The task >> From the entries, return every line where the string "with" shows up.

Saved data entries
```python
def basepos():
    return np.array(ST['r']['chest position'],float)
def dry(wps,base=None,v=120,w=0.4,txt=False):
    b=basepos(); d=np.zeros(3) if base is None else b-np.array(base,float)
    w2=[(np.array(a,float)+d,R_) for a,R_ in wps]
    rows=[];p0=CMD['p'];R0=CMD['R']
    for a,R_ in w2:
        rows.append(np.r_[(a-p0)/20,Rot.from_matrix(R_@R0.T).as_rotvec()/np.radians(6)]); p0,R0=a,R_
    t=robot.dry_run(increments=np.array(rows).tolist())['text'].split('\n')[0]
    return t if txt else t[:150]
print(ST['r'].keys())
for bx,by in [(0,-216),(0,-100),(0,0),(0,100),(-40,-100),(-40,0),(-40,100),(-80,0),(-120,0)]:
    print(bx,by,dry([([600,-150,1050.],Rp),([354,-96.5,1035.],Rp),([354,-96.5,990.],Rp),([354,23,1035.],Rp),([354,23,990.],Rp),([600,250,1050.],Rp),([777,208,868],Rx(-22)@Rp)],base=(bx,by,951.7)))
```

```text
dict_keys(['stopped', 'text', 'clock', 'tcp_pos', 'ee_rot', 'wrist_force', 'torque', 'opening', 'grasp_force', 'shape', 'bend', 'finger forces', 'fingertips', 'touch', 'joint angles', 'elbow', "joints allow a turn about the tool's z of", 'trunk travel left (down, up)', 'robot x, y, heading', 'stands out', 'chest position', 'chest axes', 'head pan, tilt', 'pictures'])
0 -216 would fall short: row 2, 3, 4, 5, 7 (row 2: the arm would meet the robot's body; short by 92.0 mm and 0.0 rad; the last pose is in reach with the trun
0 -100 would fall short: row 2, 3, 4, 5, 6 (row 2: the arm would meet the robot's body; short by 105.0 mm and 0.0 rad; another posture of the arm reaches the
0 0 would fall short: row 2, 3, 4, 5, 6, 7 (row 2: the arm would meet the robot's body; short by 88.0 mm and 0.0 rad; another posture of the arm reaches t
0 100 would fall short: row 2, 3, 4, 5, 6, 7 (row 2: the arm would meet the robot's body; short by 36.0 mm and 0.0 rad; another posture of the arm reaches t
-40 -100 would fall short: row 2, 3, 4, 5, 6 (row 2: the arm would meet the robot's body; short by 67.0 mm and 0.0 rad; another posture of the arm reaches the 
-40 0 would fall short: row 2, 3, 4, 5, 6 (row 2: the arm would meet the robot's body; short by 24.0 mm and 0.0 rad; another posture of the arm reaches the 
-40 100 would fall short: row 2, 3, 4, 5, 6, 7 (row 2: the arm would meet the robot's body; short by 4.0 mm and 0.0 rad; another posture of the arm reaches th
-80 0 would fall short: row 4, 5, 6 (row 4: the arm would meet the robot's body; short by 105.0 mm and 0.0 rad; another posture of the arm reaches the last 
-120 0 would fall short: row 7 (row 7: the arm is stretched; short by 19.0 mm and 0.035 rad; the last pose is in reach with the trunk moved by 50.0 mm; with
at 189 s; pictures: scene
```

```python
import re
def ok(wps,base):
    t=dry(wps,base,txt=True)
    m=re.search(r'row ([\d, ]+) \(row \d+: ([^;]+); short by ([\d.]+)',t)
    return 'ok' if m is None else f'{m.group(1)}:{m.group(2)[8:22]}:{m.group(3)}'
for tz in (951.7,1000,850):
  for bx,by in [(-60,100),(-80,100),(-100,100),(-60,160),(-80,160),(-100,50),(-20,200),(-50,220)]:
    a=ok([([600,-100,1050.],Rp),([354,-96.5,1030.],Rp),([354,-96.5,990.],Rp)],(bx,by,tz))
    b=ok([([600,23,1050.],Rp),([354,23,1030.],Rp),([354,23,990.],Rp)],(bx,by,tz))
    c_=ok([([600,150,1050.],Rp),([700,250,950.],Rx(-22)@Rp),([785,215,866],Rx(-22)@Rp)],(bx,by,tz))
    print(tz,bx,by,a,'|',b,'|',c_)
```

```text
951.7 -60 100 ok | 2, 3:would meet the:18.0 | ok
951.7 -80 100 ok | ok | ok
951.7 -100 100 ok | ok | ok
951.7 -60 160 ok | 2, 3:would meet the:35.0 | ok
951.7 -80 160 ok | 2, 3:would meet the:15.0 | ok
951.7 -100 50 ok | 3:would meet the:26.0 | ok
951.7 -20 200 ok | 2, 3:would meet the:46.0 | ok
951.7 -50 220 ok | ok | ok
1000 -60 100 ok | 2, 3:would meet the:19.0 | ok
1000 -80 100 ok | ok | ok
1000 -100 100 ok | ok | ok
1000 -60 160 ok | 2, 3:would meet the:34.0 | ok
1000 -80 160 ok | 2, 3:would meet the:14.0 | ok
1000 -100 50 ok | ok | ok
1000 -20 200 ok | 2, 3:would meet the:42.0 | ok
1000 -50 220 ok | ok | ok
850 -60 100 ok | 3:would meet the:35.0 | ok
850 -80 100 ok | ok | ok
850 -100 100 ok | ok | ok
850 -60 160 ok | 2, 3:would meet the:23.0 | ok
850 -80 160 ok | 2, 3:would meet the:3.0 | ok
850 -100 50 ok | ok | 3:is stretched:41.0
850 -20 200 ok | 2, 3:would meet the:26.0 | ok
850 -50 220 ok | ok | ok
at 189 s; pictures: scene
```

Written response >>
0 -216 would fall short: row 2, 3, 4, 5, 7 (row 2: the arm would meet the robot's body; short by 92.0 mm and 0.0 rad; the last pose is in reach with the trun
-120 0 would fall short: row 7 (row 7: the arm is stretched; short by 19.0 mm and 0.035 rad; the last pose is in reach with the trunk moved by 50.0 mm; with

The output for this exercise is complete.